Ce confinement a été une situation absolument inédite, comment l'avez-vous vécue?
Totalement inédite en effet. Ce qui est intéressant, c'est qu'au sein d'Alibaba France, nous avons commencé à vivre les effets de la pandémie avec nos collègues en Chine. Je devais y faire une conférence, début janvier, au début des événements. Et la situation nous a vite rappelé l'épidémie de SRAS en 2003, même si à l'époque l'entreprise travaillait avec des serveurs en dur et ne bénéficiait pas de toute l'infrastructure en cloud. L'entreprise Alibaba est dans la résilience et est déjà parvenue à résister à plusieurs autres crises. Avec l'arrivée du Covid-19, l'objectif a immédiatement été de sécuriser les employés face au virus.
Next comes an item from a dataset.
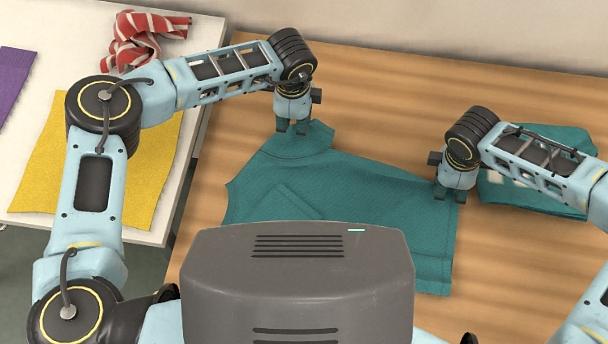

L'autre action a consisté à imaginer la façon d'aider à combattre le virus, en utilisant notre plateforme, leader en Chine et à travers le monde. Nous avons réfléchi à la manière de mettre en relation les fabricants de masques, les fabricants de gels hydroalcooliques, avec les régions, les hôpitaux, les écoles qui avaient le plus besoin de ces marchandises. Nous avons par la suite cherché à faire bénéficier les scientifiques de nos outils technologiques mis à disposition gratuitement pour les hôpitaux en Chine. L'intelligence artificielle d'Alibaba a été utilisée pour la réalisation de diagnostics dans les hôpitaux, par des scans thoraciques pour faire des diagnostics via cette technologie de pointe. Le groupe a agi avec rapidité pour protéger ses employés et proposer ses services aux partenaires. En France, nous avons aussi été la première entreprise à faire un don d'une centaine de respirateurs, de masques, de combinaisons au gouvernement français avant le confinement, via la fondation Jack Ma.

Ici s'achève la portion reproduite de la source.